Más allá de Europa, otra crisis se avecina.  El FMI la llama el “precipicio presupuestario” de los Estados Unidos:  el riesgo de restricciones presupuestarias excesivas en los Estados Unidos de conformidad con la legislación vigente.  La incertidumbre acerca de decisiones políticas polémicas sobre recortes automáticos del gasto y la expiración de disposiciones fiscales podrían provocar graves turbulencias en los mercados y afectar a la demanda mundial a través de efectos secundarios comerciales.  Hará falta que los Estados Unidos tracen una hoja de ruta clara para la consolidación presupuestaria si queremos prevenir una importante conmoción para el crecimiento estadounidense y mundial a finales de año.

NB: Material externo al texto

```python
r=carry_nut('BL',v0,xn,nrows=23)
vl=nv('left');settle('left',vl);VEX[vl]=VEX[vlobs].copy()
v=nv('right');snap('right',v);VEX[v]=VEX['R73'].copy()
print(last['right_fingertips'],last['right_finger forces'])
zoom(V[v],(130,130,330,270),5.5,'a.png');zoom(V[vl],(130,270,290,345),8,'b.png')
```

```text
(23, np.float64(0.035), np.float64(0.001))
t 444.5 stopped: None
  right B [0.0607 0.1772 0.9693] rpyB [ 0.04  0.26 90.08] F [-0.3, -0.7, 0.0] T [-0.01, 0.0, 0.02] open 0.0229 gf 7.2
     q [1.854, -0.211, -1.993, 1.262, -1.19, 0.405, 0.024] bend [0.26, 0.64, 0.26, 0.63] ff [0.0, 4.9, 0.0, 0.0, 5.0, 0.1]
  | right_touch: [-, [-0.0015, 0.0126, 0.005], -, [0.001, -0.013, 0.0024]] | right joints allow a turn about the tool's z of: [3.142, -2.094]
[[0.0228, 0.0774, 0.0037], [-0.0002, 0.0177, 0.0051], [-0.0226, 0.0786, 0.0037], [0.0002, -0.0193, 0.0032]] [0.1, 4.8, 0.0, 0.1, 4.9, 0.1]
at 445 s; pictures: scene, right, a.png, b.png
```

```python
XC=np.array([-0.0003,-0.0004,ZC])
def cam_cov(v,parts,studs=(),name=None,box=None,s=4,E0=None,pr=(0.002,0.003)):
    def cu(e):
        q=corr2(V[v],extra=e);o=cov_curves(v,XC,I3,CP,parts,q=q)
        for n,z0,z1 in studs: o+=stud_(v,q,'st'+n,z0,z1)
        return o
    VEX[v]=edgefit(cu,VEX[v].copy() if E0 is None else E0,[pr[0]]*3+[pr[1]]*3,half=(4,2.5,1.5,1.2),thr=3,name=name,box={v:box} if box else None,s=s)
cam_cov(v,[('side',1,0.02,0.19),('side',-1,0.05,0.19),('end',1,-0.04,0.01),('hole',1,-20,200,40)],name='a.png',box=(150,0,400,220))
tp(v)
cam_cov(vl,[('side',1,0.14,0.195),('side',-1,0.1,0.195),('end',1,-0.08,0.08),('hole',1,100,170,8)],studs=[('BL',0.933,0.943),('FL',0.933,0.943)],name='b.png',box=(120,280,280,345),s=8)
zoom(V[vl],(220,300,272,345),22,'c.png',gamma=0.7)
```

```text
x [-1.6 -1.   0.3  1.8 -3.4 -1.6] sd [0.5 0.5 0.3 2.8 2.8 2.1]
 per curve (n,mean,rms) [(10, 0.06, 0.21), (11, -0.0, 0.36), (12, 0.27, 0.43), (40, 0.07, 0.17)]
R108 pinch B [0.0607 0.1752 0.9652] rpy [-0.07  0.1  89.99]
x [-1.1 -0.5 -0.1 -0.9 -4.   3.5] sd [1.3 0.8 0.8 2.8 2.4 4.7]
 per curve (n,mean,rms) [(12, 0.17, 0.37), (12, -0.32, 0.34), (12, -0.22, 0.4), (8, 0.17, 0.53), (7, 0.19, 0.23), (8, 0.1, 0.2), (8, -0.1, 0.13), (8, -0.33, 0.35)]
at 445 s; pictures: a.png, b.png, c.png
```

Los desequilibrios globales siguen planteando un reto para la economía mundial.  Inevitablemente, el motor del crecimiento en las principales economías emergentes tendrá que depender menos de la demanda en los países adelantados y más de la demanda interna.  Será preciso que países como China, la India o el Brasil hagan más progresos, tanto en lo relativo a las reformas estructurales como a la apertura progresiva de sus economías a una mayor competencia.

En la presente coyuntura, una acción colectiva más firme por parte de los países del G-20 reportaría unos beneficios extraordinarios.  El FMI calcula que unas medidas coordinadas conducirían a un crecimiento de 2,5 puntos porcentuales del PIB mundial en cinco años.  En la economía mundial, al igual que en el microcosmo de Europa, la incapacidad colectiva de cooperar está imponiendo grandes costos a nuestras sociedades.

 

Conclusiones

La crisis del euro no solo es la mayor amenaza actual a la economía mundial.  Sus consecuencias son mucho más profundas que la repercusión económica directa.  Europa ha sido un laboratorio de un orden post-westfaliano, de una democracia que trasciende las fronteras nacionales.  Que la UE gestione bien o mal su crisis tendrá consecuencias duraderas en nuestro concepto del futuro de los procesos de integración mundial y regional.

El multilateralismo, al igual que el proyecto europeo, se encuentra en una encrucijada.  Necesita un nuevo equilibrio entre disciplinas, solidaridad y legitimidad.  O el multilateralismo avanza, o nuestra capacidad colectiva de hacer frente a problemas económicos, sociales y ambientales de alcance mundial se verá gravemente dañada.  He ahí, en mi opinión, el reto definitorio de nuestros tiempos.